Archie froze. Recognition flickered, hot and sickening, as his eyes found her face. Seven years had hardened it. But the eyes were unmistakable—that same vivid blue, burning now with feral hatred.

“You killed my husband!” The words were spat straight into his face, thick with grief and fury. Her voice crackedthen rose, tearing through the boathouse like a wound ripped open again. “You killed my family!”

She lifted the knife. Sapphire gems glinted along the hilt, dulled by years of salt and blood. Once beautiful. Once held in trembling hands.

“You destroyed everything I had.”

“Thalassa?” Archie's voice broke around her name.

It dragged him back seven years in an instant. Her trembling body, eyes wide with terror. Children clinging to her legs. The baby sleeping in her arms. That fear was long gone.

What stared down at him now was something else entirely—grief sharpened into rage; revenge honed to a killing edge. He recognised it instantly. It lived in him too, desperate to escape.

She raised the blade. Time slowed. Archie couldn’t move; he could barely breathe. The world narrowed to the arc of her arm, the dull gleam of steel, the certainty settling cold in his gut. This is it.

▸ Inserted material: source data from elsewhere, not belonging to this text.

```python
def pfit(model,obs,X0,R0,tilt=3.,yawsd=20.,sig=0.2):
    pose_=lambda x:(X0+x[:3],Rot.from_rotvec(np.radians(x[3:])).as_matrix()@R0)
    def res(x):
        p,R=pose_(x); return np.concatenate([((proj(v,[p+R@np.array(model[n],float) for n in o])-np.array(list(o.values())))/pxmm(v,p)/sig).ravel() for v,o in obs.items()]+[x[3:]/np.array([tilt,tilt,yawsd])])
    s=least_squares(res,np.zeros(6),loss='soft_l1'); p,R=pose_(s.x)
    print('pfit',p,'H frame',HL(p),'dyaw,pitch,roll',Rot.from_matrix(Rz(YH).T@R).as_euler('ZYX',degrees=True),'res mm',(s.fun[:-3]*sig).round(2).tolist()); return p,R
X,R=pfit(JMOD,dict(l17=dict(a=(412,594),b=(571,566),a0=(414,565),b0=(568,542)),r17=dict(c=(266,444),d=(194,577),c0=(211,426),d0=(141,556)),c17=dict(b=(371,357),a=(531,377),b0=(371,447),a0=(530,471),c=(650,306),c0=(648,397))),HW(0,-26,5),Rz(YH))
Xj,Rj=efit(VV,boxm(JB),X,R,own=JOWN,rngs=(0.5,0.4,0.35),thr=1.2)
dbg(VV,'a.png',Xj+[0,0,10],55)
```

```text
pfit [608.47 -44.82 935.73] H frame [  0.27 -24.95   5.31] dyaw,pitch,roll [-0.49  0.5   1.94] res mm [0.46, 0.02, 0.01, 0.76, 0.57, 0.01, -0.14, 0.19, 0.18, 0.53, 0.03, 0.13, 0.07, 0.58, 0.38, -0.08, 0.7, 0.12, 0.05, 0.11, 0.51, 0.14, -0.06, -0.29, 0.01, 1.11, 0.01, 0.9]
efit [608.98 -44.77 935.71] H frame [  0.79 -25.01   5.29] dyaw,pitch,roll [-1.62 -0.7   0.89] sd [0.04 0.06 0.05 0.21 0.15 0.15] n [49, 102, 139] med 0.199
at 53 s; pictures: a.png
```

Malachi slammed into her from the side. The impact knocked Thalassa off Archie’s chest. The knife came down—not where it meant to, but close enough.

Pain exploded through Archie’s right thigh. He cried out as fire tore up his leg, white and blinding. His jaw locked tight enough to crack teeth as he fought the scream back.

Malachi hit the ground with her. For half a second, Archie dared to hope. Then she threw Malachi aside like he weighed nothing. She caught him by the throat and hauled him upright, fingers digging in, lifting him clean off the floor. The knife never left her other hand.